Friday, June 29, 2012

Change in Circumstances

Last night as I suddenly felt this overwhelming urge to cry I remembered that this always happens. Every few years I move or start a new job or cause some other life altering things to happen to me. The ironic thing about this is that I am absolutely allergic to change. Physiological trauma happens to me. My head hurts, my stomach hurts, and I cry...deep gutt wrenching sobs. Like the whole world is falling apart.

After 34 years of this same exact reaction to my own doings, I realized last night that the world is NOT ending and I will be fine. Dealing with being uncomfortable and just allowing your mind to process the feelings seems so simple. It's not. However, if you are disciplined enough to do it, the feelings pass through you and you live.

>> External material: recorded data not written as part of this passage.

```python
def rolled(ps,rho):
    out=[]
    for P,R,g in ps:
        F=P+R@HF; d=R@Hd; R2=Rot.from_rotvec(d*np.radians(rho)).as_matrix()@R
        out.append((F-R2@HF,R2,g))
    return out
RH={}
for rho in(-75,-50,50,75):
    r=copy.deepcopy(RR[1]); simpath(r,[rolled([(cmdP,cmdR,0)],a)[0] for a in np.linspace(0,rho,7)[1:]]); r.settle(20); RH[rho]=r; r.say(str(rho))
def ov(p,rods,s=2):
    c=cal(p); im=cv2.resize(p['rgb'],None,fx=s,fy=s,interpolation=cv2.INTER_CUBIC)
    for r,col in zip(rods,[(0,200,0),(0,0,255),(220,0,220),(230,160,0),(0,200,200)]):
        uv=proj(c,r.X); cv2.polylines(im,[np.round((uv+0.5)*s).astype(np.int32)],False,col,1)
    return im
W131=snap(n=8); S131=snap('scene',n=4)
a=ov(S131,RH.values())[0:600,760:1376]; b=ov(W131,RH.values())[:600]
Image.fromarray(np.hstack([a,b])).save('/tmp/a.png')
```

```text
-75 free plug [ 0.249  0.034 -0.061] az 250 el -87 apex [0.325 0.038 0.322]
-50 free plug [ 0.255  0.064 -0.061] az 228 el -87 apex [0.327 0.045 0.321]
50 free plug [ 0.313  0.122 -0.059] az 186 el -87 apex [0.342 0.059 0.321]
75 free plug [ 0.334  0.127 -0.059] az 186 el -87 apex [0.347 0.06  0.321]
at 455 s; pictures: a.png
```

Here is where I am at: I was scheduled to sit for the July bar exam. Five weeks into the ten week Barbri program I was informed that I had failed to properly register for the exam. How the fuck does that happen?! How?!?!?! According to the Bar Examiners: "Oh this happens allllll the time! No exceptions, sorry it's statutory. We don't care that you have already spent 5 weeks studying, or that you have already spent your bar study loan funds...sorry tough shit idiot. OH and good luck finding a job for five months until you can study again!"

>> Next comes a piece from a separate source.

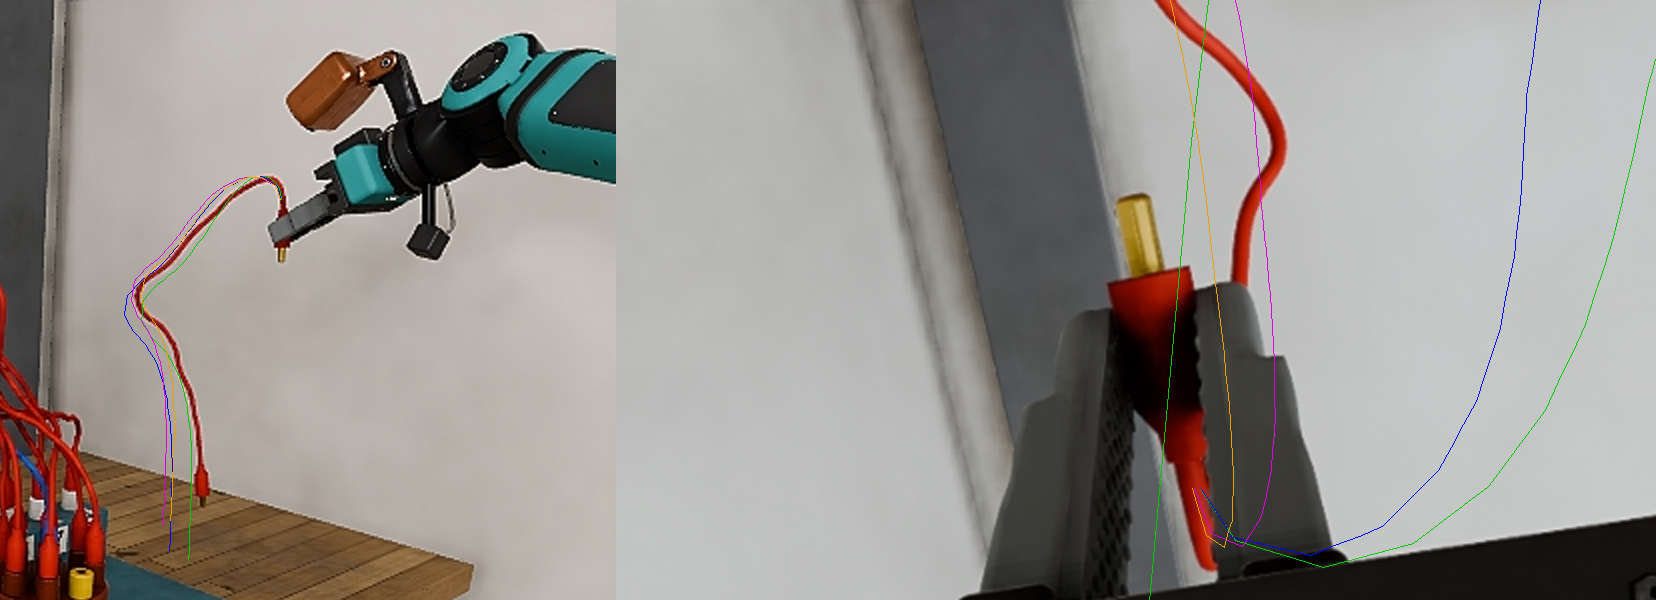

It was like being punched in the face. Actually worse...I lost my breath and just sat there staring blankly into the world. Completely stunned- in shock. WHAT THE FUCK AM I GOING TO DO? As you can imagine shit works out. BUT, I have to move in with my sister, who lives in my ex boyfriends home, and try to find a job for a few months. Being the very prudent person I am, you know the kind who doesnt press "send" when they are applying for the most important exam of their life, I am in pure panic mode.

This is not how I imagined my life. Thirty-four, shit I'm only thirty three, single, no job, a doctorate degree, living off of relatives, and completely and utterly lost.

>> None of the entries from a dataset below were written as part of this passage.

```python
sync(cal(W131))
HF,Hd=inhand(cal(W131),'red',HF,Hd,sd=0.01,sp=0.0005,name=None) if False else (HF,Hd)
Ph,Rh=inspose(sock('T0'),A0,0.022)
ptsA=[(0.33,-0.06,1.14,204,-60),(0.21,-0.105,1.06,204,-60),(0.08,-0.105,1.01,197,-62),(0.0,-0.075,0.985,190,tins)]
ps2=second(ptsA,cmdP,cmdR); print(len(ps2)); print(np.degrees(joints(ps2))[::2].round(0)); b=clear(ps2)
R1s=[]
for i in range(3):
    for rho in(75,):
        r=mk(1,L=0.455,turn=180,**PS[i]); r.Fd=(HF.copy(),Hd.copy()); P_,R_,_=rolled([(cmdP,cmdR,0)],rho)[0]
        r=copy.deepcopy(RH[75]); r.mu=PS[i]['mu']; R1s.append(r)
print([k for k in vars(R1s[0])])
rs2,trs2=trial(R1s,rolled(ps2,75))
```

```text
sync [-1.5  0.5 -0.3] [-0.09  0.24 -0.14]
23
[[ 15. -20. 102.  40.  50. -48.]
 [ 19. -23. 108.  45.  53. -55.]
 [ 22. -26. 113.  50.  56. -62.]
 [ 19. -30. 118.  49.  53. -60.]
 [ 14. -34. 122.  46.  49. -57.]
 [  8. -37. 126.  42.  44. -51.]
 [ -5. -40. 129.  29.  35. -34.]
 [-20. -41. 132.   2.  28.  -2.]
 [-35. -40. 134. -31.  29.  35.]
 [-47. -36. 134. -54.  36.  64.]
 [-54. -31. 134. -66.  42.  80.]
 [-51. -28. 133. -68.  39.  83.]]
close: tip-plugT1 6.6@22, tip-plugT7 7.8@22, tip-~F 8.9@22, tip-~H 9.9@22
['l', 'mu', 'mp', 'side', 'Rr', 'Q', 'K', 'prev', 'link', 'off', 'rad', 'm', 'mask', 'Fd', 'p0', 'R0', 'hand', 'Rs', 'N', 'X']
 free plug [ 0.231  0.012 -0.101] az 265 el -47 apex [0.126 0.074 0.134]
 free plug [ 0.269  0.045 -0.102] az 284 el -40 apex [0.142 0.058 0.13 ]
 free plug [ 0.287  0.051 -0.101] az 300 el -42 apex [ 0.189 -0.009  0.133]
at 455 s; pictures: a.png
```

This is how I feel today. I know things will change and I'm just going to write and feel that is all I can do. No booze, No drugs, No sex or rock and roll just deal. That is all. And I will make the best of this extra time I have to bond with my nieces and nephews.

The weirdest part is how do you assimilate back into society when you have been locked up in law school world for four years? And then is it worth it to try and become human again knowing in a few months you will be on lock down again? Law school changes you...and that is why all lawyers, law students, and anyone exposed to this field of work is weird. It's not our fault. That is also why there is so much substance abuse in this field of work. We see and hear the weirdest most awful human stories, we can't tell anyone, and we have to pretend like everything will be ok.

Oh lord.....I smell bacon and most people would be posting that shit all over facebook but bacon just doesn't excite me like that. Where is the bright side....I'll be looking for it all day.

1 comment:

Megan said...

oh girl, i am so so sorry! i cant even imagine... well onward and upward, six months will come much sooner than you think!